Python does not currently have an equivalent to scanf(). Regular expressions are generally more powerful, though also more verbose, than scanf() format strings. The table below offers some more-or-less equivalent mappings between scanf() format tokens and regular expressions.

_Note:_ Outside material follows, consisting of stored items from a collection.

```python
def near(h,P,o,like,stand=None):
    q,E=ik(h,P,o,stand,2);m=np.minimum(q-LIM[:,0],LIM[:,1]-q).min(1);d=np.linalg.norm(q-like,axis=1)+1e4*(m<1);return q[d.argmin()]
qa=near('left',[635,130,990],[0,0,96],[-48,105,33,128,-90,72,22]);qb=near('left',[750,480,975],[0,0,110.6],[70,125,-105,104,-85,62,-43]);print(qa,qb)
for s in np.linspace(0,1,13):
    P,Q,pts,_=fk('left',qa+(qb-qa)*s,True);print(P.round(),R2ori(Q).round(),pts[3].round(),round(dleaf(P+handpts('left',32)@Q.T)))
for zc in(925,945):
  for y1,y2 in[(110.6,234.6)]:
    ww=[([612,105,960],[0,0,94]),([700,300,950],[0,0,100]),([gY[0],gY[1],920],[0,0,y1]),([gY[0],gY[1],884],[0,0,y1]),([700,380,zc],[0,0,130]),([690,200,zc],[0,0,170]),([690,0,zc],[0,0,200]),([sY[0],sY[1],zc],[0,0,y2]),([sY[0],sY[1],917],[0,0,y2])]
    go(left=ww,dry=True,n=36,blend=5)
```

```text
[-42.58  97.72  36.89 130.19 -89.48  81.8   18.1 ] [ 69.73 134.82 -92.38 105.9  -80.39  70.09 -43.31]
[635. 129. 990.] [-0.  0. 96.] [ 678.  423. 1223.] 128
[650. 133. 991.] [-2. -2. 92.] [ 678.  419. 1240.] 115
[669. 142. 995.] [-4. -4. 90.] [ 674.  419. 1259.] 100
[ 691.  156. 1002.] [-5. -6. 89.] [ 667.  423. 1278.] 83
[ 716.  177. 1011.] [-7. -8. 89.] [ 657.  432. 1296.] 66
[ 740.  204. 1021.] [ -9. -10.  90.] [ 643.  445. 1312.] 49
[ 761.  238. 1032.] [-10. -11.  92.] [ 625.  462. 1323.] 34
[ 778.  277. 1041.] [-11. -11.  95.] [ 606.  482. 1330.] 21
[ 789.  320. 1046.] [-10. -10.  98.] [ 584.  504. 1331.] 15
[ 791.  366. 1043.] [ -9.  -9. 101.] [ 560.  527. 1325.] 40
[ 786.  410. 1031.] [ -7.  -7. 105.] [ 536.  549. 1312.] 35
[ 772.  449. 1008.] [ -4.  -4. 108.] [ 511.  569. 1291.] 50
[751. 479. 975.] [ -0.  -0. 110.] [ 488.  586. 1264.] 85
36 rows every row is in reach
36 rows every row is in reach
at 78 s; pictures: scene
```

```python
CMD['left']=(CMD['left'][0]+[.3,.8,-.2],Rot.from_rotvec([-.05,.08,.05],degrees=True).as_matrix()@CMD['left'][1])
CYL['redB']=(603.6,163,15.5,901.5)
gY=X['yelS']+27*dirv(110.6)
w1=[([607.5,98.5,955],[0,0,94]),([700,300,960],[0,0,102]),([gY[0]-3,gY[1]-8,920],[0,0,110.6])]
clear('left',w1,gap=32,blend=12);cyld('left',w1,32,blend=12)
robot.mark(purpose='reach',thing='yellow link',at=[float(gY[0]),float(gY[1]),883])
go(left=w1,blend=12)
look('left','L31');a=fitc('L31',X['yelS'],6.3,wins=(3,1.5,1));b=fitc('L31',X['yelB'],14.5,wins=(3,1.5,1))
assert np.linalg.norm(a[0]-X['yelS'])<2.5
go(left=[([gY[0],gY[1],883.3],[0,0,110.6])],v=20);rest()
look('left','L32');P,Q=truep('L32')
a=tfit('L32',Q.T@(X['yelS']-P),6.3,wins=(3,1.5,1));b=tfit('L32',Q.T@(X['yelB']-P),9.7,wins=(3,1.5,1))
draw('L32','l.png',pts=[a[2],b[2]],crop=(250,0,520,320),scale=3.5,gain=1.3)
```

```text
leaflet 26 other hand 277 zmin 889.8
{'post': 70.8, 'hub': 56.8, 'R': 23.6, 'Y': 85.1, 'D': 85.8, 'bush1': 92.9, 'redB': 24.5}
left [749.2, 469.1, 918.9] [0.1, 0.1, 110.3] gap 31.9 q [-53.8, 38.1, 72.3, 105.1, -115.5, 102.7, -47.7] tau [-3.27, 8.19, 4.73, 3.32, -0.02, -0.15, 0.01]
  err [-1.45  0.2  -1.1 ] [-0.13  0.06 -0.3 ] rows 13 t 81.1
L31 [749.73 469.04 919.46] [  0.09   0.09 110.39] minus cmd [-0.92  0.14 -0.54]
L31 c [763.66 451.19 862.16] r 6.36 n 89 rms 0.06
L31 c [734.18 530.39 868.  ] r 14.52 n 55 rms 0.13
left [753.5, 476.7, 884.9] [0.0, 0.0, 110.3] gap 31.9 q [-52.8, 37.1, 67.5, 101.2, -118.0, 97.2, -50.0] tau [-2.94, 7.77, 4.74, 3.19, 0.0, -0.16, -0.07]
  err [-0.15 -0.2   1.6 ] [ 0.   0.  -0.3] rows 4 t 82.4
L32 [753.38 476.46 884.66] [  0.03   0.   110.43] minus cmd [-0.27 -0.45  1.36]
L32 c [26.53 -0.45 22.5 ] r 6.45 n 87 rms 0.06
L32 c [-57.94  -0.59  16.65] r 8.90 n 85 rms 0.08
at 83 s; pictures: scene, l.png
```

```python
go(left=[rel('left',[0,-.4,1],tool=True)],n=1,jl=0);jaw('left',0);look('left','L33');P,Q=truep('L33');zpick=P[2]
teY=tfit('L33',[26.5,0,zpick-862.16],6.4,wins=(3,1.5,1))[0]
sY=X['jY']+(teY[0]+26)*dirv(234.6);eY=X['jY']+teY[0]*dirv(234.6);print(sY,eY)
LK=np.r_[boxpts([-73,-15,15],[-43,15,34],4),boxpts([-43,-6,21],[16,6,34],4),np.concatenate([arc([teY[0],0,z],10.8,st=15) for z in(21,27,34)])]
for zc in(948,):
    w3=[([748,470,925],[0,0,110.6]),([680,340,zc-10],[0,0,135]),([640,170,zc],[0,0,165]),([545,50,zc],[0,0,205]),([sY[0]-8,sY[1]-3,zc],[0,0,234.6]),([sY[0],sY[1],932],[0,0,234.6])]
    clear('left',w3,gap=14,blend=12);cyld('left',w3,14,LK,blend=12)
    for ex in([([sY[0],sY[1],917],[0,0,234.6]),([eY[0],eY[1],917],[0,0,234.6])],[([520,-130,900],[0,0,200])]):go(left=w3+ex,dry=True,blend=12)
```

scanf() Token | Regular Expression |
---|---|
%c |
. |
%5c |
.{5} |
%d |
[-+]?\d+ |
%e , %E , %f , %g |
[-+]?(\d+(\.\d*)?|\d*\.\d+)([eE][-+]?\d+)? |
%i |
[-+]?(0[xX][\dA-Fa-f]+|0[0-7]*|\d+) |
%o |
0[0-7]* |
%s |
\S+ |
%u |
\d+ |
%x , %X |
0[xX][\dA-Fa-f]+ |
To extract the filename and numbers from a string like
/usr/sbin/sendmail - 0 errors, 4 warnings
you would use a scanf() format like
%s - %d errors, %d warnings
The equivalent regular expression would be
(\S+) - (\d+) errors, (\d+) warnings
If you create regular expressions that require the engine to perform a
lot of recursion, you may encounter a RuntimeError exception with
the message maximum recursion limit
exceeded. For example,
>>> import re >>> s = 'Begin ' + 1000*'a very long string ' + 'end' >>> re.match('Begin (\w| )*? end', s).end() Traceback (most recent call last): File "<stdin>", line 1, in ? File "/usr/local/lib/python2.3/sre.py", line 132, in match return _compile(pattern, flags).match(string) RuntimeError: maximum recursion limit exceeded
You can often restructure your regular expression to avoid recursion.
Starting with Python 2.3, simple uses of the *? pattern are special-cased to avoid recursion. Thus, the above regular expression can avoid recursion by being recast as Begin [a-zA-Z0-9_ ]*?end. As a further benefit, such regular expressions will run faster than their recursive equivalents.